Неужели она с Виталиком договорилась? Пока меня обрабатывал этот круглолицый Ровда, времени у них было предостаточно… Или между ними что-то есть, и тот танец в ресторане не был простой демонстрацией способностей жениха невесте?..
– Расскажи нам, пожалуйста, об этом отце Константине, – попросил я. Ситуация мне не нравилась. – Что тут у вас вообще происходит?

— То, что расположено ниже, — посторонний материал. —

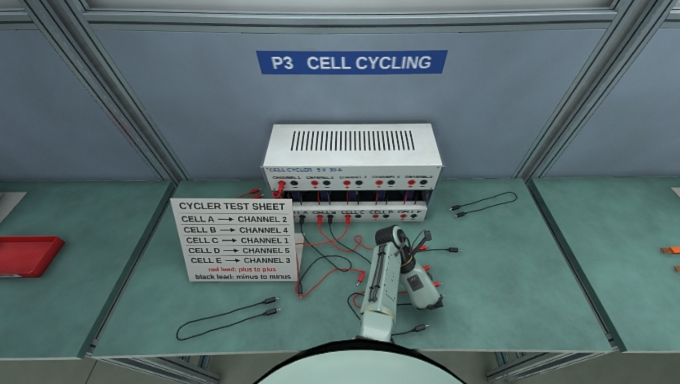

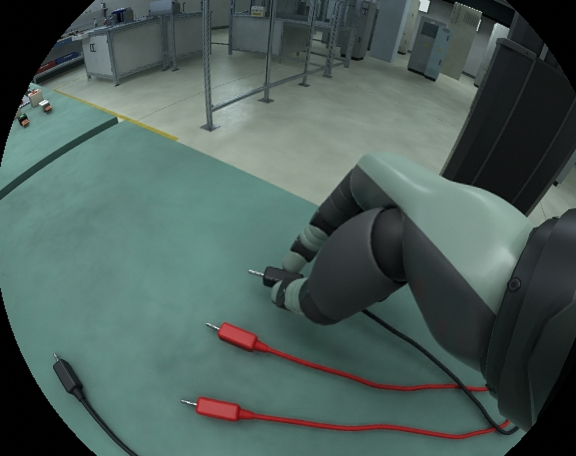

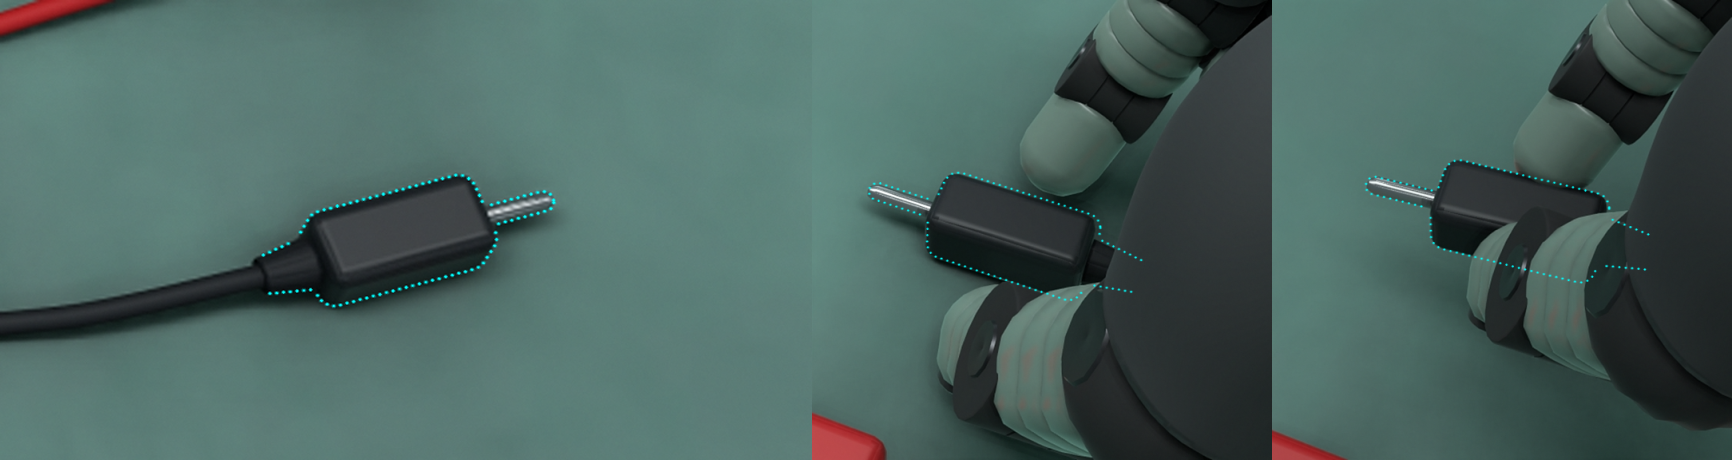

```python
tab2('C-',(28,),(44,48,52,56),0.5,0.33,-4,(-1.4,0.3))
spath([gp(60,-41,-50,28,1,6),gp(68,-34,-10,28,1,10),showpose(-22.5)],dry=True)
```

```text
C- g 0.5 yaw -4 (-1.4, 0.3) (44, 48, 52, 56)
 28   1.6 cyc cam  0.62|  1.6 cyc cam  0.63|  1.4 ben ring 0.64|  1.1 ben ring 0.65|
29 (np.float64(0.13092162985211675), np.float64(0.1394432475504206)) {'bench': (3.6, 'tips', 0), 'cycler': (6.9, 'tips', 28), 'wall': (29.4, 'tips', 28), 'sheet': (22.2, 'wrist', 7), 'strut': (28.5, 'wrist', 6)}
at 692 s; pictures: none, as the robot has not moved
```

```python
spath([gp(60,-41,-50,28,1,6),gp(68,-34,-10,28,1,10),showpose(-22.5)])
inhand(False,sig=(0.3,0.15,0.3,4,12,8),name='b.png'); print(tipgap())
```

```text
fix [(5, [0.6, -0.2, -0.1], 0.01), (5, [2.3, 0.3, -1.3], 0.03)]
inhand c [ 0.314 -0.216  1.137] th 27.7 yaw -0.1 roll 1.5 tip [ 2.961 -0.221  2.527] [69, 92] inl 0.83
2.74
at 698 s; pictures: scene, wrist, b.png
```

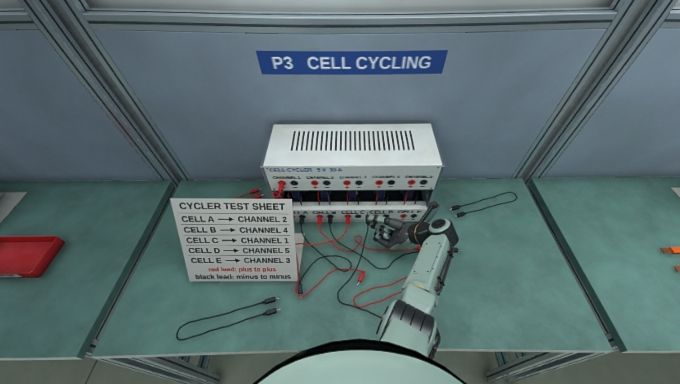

– Долго придется говорить, – снова вздохнул Виталик, но рассказывать стал: – Православный приход у нас открыли тринадцать лет назад. Тогда их везде начали открывать, мода пошла, и райисполком выделил верующим целиком монастырь. Старый православный – руины, сами видели, а в этом как раз медицинское училище закрыли. Прислали священника – отца Александра. Замечательный был человек, – Виталик заулыбался, – добрый, веселый. Сам седенький, борода – седая, очечки стеклышками… Его у нас все любили. Открыл воскресную школу, несколько комнат в монастыре отвел для бездомных и для женщин, которых пьяные мужья из дому выгоняли… Он умер три года назад, – Виталик вздохнул в третий раз. – Сам епископ приезжал отпевать… Прислали этого. Поначалу тоже был нечего, но потом пошло… Когда его расстригли, епископ провозил нового. Но тут собралась целая площадь народу, большей часть не горкинские, какие-то ошалевшие бабки… Орали, вопили: "Не отдадим отца Константина!.." Епископ уехал ни с чем. А потом нам жалобы от верующих пошли. Почему позволяем служить священнику, извергнутому из сана? Какое право мы имеем в эти дела вмешиваться? – пояснил нам Виталик, хотя это и так было ясно. – Пытались зацепиться за другое. Здание с участком земли выделялось православной общине, а церковь после всего получилась как бы не православная. Представление послали в администрацию. Оказалось, что православных церквей в одной только России с полдесятка, есть и за рубежом. Отец Константин заявил, что перейдет под покровительство одной из них. Полгода ему на это дали. Думаю, что найдет кого-нибудь… Нехорошо все это, – заключил он и развел руками, – а сделать ничего не можем. Церковь по закону отделена от государства, это их внутреннее дело…
– Видеомагнитофон у вас здесь есть? – прервала Рита, доставая из сумки кассету. Глаза у Виталика стали большие.
– Это у вас откуда?
"Оттуда"! – едва не сказал я, но вовремя спохватился.
– Добрые люди дали, – усмехнулась Рита. – Не надо лишних вопросов, Виталий! Мы тут люди умные…
– Сейчас! – воскликнул он и вылетел из кабинета. Обратно вернулся спустя минуту. – Шеф – в отъезде, кабинет свободен…
За накрытым столом сидели трое. Одного я узнал сразу – Ровда. Двое других были мне незнакомы. Но потому, как нахмурилось лицо Виталика, стало ясно: знает. Мужики чокались, закусывали и о чем-то оживленно беседовали, смеясь. Слов разобрать было нельзя – только нечто "бу – бу – бу". Запись, очевидно, шла только на встроенный микрофон видеокамеры, а между ней и комнатой, где сидела троица, было стекло: я заметил, когда был в кинобудке.
План съемки был один и тот же – камера, как видно, работала без оператора, застолье затягивалось, и я стал разглядывать обстановку комнаты. Обмеблировали ее по последнему провинциальному писку: диваны с пышными купеческими спинками, огромный ковер на полу, невысокий длинный столик, уставленный бутылками и закусками. Стульев не было. Как и шкафов. Зато диванов было чересчур: кроме двух, на которых восседала компания, еще три стояли вдоль стен. Эти, вдобавок, были покрыты пледами. У подлокотников стопками лежали небольшие подушки.